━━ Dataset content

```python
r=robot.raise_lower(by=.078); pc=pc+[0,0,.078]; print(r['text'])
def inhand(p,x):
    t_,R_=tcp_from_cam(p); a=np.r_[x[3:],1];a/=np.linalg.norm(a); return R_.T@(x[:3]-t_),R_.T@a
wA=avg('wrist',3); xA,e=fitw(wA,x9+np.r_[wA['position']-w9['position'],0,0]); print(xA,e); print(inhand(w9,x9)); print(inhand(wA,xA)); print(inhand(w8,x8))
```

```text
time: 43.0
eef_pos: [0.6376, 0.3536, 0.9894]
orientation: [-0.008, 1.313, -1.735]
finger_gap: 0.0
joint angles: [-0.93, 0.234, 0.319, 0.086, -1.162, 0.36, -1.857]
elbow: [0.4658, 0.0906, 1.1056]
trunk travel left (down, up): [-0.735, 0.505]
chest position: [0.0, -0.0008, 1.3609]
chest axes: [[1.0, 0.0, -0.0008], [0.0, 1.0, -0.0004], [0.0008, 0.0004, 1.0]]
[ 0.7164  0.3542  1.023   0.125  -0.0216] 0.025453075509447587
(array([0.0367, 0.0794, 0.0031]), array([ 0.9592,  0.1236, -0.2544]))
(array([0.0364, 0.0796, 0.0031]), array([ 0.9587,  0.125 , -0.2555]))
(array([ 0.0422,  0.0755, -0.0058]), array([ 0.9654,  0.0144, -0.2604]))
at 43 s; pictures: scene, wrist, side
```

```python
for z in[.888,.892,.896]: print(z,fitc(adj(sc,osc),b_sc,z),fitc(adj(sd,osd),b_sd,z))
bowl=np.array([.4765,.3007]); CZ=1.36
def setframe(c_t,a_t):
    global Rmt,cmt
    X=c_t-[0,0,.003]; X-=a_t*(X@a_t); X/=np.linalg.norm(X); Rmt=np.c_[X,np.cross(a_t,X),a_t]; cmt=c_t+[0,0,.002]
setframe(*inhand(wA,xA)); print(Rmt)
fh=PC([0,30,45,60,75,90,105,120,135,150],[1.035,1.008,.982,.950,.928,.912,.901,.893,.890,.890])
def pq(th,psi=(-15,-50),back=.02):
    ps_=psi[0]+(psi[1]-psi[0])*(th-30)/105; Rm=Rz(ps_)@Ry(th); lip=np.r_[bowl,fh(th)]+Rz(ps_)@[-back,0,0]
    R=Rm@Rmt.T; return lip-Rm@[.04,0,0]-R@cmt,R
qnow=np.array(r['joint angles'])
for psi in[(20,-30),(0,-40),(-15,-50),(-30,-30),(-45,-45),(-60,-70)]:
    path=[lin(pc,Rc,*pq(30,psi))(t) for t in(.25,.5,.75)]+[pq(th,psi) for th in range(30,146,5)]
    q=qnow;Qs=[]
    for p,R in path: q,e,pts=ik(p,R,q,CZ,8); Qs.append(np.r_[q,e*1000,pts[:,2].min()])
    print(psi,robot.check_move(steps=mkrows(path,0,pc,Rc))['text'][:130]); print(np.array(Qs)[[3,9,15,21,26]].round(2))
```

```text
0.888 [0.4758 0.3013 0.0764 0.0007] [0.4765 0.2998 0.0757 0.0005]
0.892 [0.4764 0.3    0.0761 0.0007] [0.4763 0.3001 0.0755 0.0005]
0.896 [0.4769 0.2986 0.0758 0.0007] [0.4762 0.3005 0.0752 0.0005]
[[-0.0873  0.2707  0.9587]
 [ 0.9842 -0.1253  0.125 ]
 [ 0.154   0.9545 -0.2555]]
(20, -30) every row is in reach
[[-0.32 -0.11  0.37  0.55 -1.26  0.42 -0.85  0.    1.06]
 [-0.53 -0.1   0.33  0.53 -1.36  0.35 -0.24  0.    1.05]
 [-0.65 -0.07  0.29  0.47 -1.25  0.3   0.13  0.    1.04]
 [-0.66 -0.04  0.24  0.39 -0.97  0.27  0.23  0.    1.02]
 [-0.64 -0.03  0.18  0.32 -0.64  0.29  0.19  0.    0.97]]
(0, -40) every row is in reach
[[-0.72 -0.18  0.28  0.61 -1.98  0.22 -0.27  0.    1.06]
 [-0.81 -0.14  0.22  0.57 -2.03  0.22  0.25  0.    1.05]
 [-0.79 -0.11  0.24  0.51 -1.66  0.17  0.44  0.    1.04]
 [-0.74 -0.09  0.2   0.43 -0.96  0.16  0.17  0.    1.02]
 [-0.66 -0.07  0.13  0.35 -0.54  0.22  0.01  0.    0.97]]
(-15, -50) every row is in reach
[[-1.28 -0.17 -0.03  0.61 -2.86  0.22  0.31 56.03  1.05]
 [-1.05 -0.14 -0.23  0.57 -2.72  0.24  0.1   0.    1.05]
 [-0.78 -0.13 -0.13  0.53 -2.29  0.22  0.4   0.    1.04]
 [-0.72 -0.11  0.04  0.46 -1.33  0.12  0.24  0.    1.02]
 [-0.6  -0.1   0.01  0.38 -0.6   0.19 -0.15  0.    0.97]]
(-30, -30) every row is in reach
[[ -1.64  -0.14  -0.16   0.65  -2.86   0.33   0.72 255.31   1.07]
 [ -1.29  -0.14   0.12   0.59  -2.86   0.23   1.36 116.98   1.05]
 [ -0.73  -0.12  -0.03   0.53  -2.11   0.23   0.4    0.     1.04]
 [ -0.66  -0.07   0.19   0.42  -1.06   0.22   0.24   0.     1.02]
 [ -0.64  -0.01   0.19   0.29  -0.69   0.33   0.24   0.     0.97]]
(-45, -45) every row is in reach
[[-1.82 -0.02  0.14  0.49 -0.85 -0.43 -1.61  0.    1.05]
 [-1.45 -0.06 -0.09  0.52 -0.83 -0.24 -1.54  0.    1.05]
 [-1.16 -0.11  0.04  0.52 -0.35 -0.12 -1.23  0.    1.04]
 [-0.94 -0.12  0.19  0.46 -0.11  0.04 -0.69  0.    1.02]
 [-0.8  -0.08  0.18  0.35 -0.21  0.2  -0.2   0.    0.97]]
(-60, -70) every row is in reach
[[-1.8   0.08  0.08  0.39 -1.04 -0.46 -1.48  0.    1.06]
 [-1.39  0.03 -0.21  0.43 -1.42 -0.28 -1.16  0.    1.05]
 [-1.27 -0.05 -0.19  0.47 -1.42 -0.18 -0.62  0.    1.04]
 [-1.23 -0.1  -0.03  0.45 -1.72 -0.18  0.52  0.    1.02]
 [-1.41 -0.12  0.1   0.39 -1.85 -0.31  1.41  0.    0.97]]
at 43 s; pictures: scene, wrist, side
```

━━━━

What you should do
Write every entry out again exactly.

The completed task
```python
r=robot.raise_lower(by=.078); pc=pc+[0,0,.078]; print(r['text'])
def inhand(p,x):
    t_,R_=tcp_from_cam(p); a=np.r_[x[3:],1];a/=np.linalg.norm(a); return R_.T@(x[:3]-t_),R_.T@a
wA=avg('wrist',3); xA,e=fitw(wA,x9+np.r_[wA['position']-w9['position'],0,0]); print(xA,e); print(inhand(w9,x9)); print(inhand(wA,xA)); print(inhand(w8,x8))
```

```text
time: 43.0
eef_pos: [0.6376, 0.3536, 0.9894]
orientation: [-0.008, 1.313, -1.735]
finger_gap: 0.0
joint angles: [-0.93, 0.234, 0.319, 0.086, -1.162, 0.36, -1.857]
elbow: [0.4658, 0.0906, 1.1056]
trunk travel left (down, up): [-0.735, 0.505]
chest position: [0.0, -0.0008, 1.3609]
chest axes: [[1.0, 0.0, -0.0008], [0.0, 1.0, -0.0004], [0.0008, 0.0004, 1.0]]
[ 0.7164  0.3542  1.023   0.125  -0.0216] 0.025453075509447587
(array([0.0367, 0.0794, 0.0031]), array([ 0.9592,  0.1236, -0.2544]))
(array([0.0364, 0.0796, 0.0031]), array([ 0.9587,  0.125 , -0.2555]))
(array([ 0.0422,  0.0755, -0.0058]), array([ 0.9654,  0.0144, -0.2604]))
at 43 s; pictures: scene, wrist, side
```

```python
for z in[.888,.892,.896]: print(z,fitc(adj(sc,osc),b_sc,z),fitc(adj(sd,osd),b_sd,z))
bowl=np.array([.4765,.3007]); CZ=1.36
def setframe(c_t,a_t):
    global Rmt,cmt
    X=c_t-[0,0,.003]; X-=a_t*(X@a_t); X/=np.linalg.norm(X); Rmt=np.c_[X,np.cross(a_t,X),a_t]; cmt=c_t+[0,0,.002]
setframe(*inhand(wA,xA)); print(Rmt)
fh=PC([0,30,45,60,75,90,105,120,135,150],[1.035,1.008,.982,.950,.928,.912,.901,.893,.890,.890])
def pq(th,psi=(-15,-50),back=.02):
    ps_=psi[0]+(psi[1]-psi[0])*(th-30)/105; Rm=Rz(ps_)@Ry(th); lip=np.r_[bowl,fh(th)]+Rz(ps_)@[-back,0,0]
    R=Rm@Rmt.T; return lip-Rm@[.04,0,0]-R@cmt,R
qnow=np.array(r['joint angles'])
for psi in[(20,-30),(0,-40),(-15,-50),(-30,-30),(-45,-45),(-60,-70)]:
    path=[lin(pc,Rc,*pq(30,psi))(t) for t in(.25,.5,.75)]+[pq(th,psi) for th in range(30,146,5)]
    q=qnow;Qs=[]
    for p,R in path: q,e,pts=ik(p,R,q,CZ,8); Qs.append(np.r_[q,e*1000,pts[:,2].min()])
    print(psi,robot.check_move(steps=mkrows(path,0,pc,Rc))['text'][:130]); print(np.array(Qs)[[3,9,15,21,26]].round(2))
```

```text
0.888 [0.4758 0.3013 0.0764 0.0007] [0.4765 0.2998 0.0757 0.0005]
0.892 [0.4764 0.3    0.0761 0.0007] [0.4763 0.3001 0.0755 0.0005]
0.896 [0.4769 0.2986 0.0758 0.0007] [0.4762 0.3005 0.0752 0.0005]
[[-0.0873  0.2707  0.9587]
 [ 0.9842 -0.1253  0.125 ]
 [ 0.154   0.9545 -0.2555]]
(20, -30) every row is in reach
[[-0.32 -0.11  0.37  0.55 -1.26  0.42 -0.85  0.    1.06]
 [-0.53 -0.1   0.33  0.53 -1.36  0.35 -0.24  0.    1.05]
 [-0.65 -0.07  0.29  0.47 -1.25  0.3   0.13  0.    1.04]
 [-0.66 -0.04  0.24  0.39 -0.97  0.27  0.23  0.    1.02]
 [-0.64 -0.03  0.18  0.32 -0.64  0.29  0.19  0.    0.97]]
(0, -40) every row is in reach
[[-0.72 -0.18  0.28  0.61 -1.98  0.22 -0.27  0.    1.06]
 [-0.81 -0.14  0.22  0.57 -2.03  0.22  0.25  0.    1.05]
 [-0.79 -0.11  0.24  0.51 -1.66  0.17  0.44  0.    1.04]
 [-0.74 -0.09  0.2   0.43 -0.96  0.16  0.17  0.    1.02]
 [-0.66 -0.07  0.13  0.35 -0.54  0.22  0.01  0.    0.97]]
(-15, -50) every row is in reach
[[-1.28 -0.17 -0.03  0.61 -2.86  0.22  0.31 56.03  1.05]
 [-1.05 -0.14 -0.23  0.57 -2.72  0.24  0.1   0.    1.05]
 [-0.78 -0.13 -0.13  0.53 -2.29  0.22  0.4   0.    1.04]
 [-0.72 -0.11  0.04  0.46 -1.33  0.12  0.24  0.    1.02]
 [-0.6  -0.1   0.01  0.38 -0.6   0.19 -0.15  0.    0.97]]
(-30, -30) every row is in reach
[[ -1.64  -0.14  -0.16   0.65  -2.86   0.33   0.72 255.31   1.07]
 [ -1.29  -0.14   0.12   0.59  -2.86   0.23   1.36 116.98   1.05]
 [ -0.73  -0.12  -0.03   0.53  -2.11   0.23   0.4    0.     1.04]
 [ -0.66  -0.07   0.19   0.42  -1.06   0.22   0.24   0.     1.02]
 [ -0.64  -0.01   0.19   0.29  -0.69   0.33   0.24   0.     0.97]]
(-45, -45) every row is in reach
[[-1.82 -0.02  0.14  0.49 -0.85 -0.43 -1.61  0.    1.05]
 [-1.45 -0.06 -0.09  0.52 -0.83 -0.24 -1.54  0.    1.05]
 [-1.16 -0.11  0.04  0.52 -0.35 -0.12 -1.23  0.    1.04]
 [-0.94 -0.12  0.19  0.46 -0.11  0.04 -0.69  0.    1.02]
 [-0.8  -0.08  0.18  0.35 -0.21  0.2  -0.2   0.    0.97]]
(-60, -70) every row is in reach
[[-1.8   0.08  0.08  0.39 -1.04 -0.46 -1.48  0.    1.06]
 [-1.39  0.03 -0.21  0.43 -1.42 -0.28 -1.16  0.    1.05]
 [-1.27 -0.05 -0.19  0.47 -1.42 -0.18 -0.62  0.    1.04]
 [-1.23 -0.1  -0.03  0.45 -1.72 -0.18  0.52  0.    1.02]
 [-1.41 -0.12  0.1   0.39 -1.85 -0.31  1.41  0.    0.97]]
at 43 s; pictures: scene, wrist, side
```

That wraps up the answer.